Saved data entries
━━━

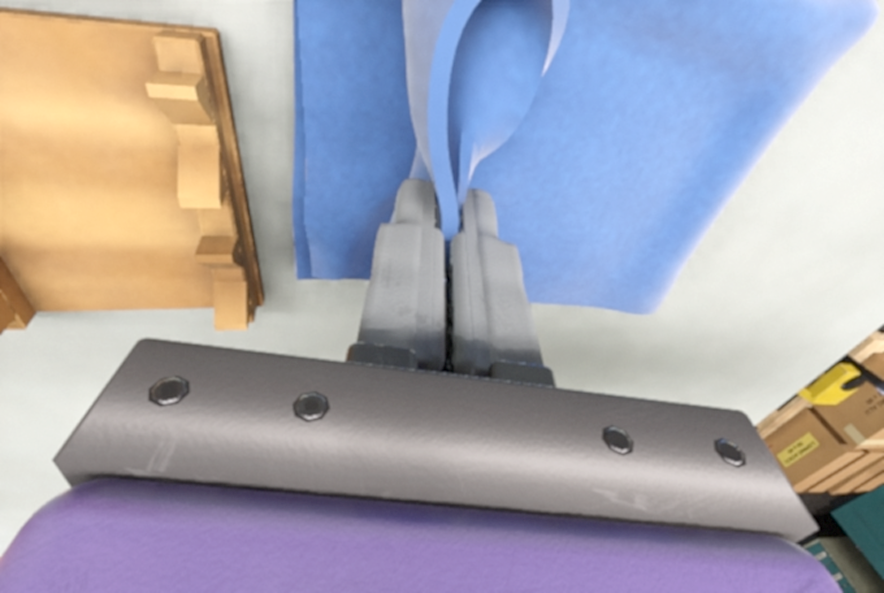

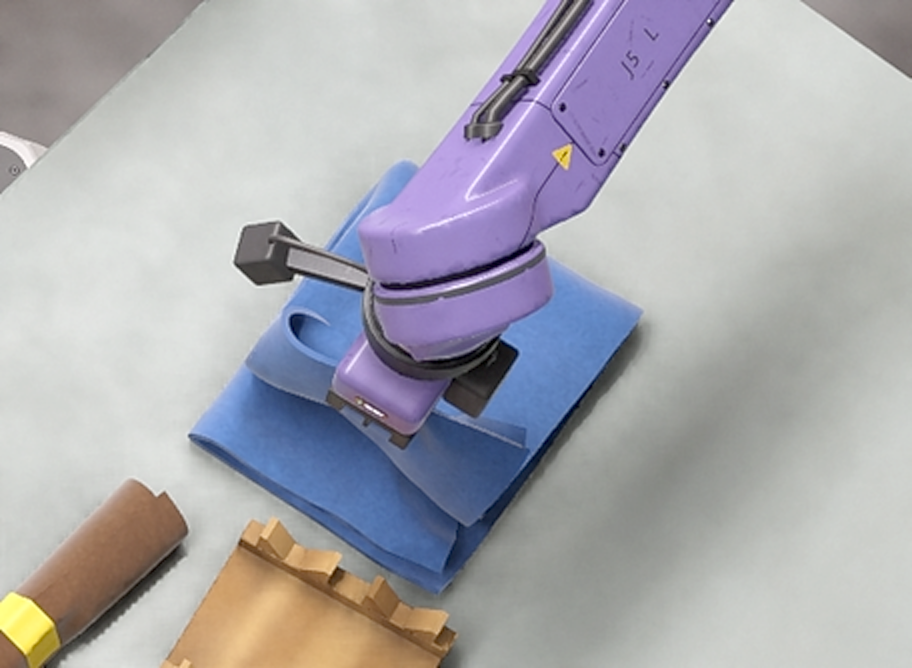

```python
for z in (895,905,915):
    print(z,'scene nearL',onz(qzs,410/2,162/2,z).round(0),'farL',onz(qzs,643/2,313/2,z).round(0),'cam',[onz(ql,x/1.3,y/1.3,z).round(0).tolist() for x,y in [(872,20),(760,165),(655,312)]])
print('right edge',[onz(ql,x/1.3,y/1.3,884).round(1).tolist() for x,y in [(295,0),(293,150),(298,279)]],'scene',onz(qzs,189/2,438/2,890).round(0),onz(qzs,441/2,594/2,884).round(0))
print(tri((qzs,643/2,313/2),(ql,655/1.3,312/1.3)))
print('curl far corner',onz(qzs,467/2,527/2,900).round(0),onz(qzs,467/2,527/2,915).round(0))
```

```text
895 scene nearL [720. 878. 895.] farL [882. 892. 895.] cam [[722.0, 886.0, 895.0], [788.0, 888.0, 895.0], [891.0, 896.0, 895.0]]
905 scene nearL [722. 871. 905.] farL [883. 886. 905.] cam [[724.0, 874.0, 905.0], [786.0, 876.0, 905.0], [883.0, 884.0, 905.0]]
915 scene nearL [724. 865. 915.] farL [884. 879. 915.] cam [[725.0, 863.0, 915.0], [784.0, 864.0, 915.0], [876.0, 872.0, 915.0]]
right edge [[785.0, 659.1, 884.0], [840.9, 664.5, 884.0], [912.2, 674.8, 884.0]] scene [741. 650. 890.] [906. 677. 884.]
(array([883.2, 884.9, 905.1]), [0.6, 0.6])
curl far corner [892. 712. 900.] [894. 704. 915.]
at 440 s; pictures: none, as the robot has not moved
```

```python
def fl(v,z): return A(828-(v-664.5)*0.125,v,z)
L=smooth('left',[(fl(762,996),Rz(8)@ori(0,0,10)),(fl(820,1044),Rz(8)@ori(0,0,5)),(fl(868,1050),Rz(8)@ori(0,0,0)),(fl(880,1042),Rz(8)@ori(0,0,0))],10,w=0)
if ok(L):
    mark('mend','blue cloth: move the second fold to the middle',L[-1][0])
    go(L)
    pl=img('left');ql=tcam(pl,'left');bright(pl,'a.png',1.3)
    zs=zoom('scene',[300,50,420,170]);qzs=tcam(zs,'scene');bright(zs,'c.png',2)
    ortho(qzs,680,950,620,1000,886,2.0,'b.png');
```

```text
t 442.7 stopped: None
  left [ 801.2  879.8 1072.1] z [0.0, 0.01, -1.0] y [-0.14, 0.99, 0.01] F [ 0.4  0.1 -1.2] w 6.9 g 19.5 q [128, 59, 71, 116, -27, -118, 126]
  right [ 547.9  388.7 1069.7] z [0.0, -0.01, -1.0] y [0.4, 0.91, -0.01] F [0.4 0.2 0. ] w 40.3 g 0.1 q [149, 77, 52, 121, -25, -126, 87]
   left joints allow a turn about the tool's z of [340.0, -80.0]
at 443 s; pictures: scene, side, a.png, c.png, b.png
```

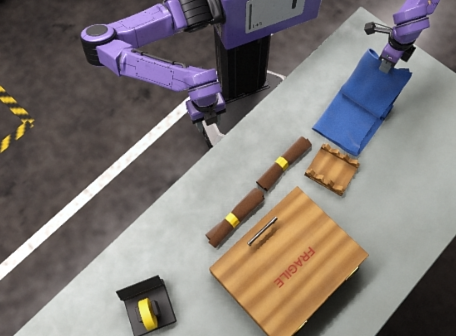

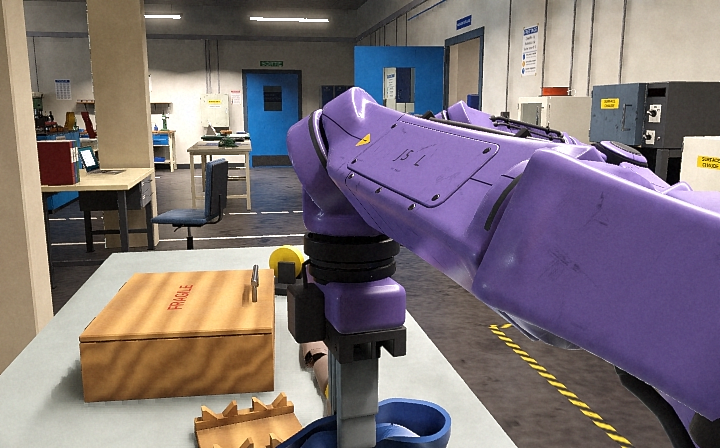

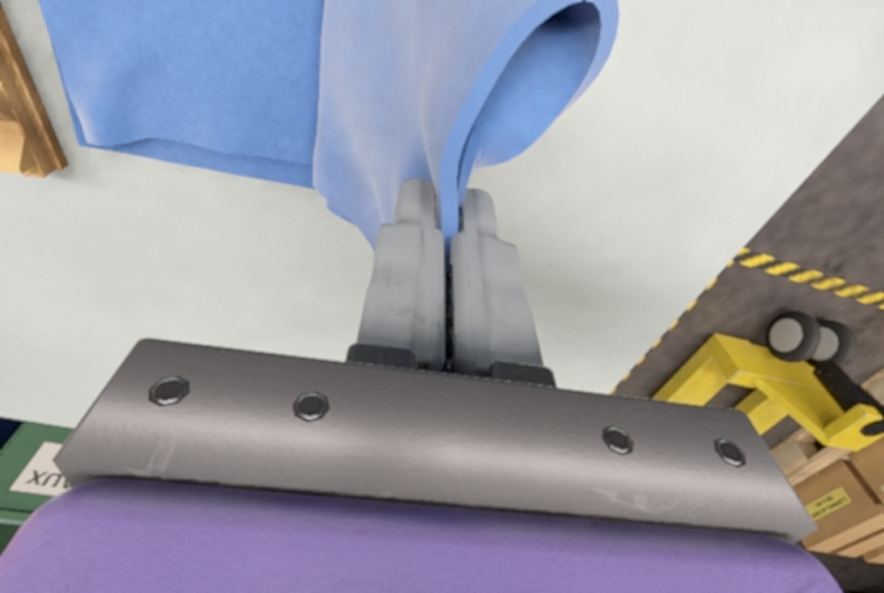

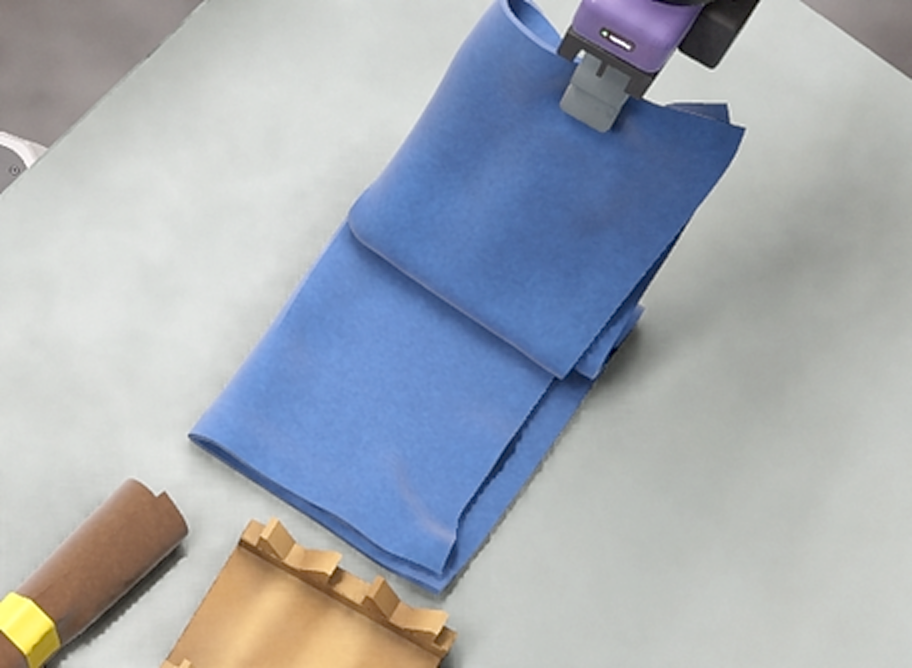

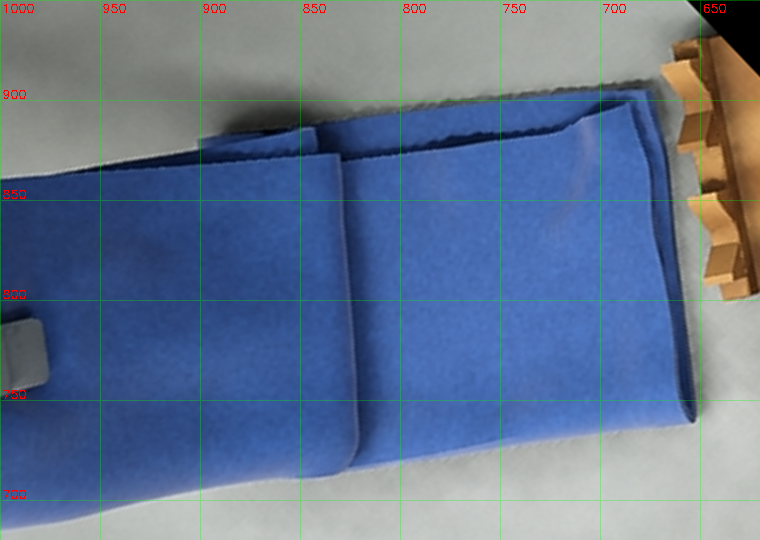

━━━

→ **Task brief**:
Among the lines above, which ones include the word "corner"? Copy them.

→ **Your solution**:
print('curl far corner',onz(qzs,467/2,527/2,900).round(0),onz(qzs,467/2,527/2,915).round(0))
curl far corner [892. 712. 900.] [894. 704. 915.]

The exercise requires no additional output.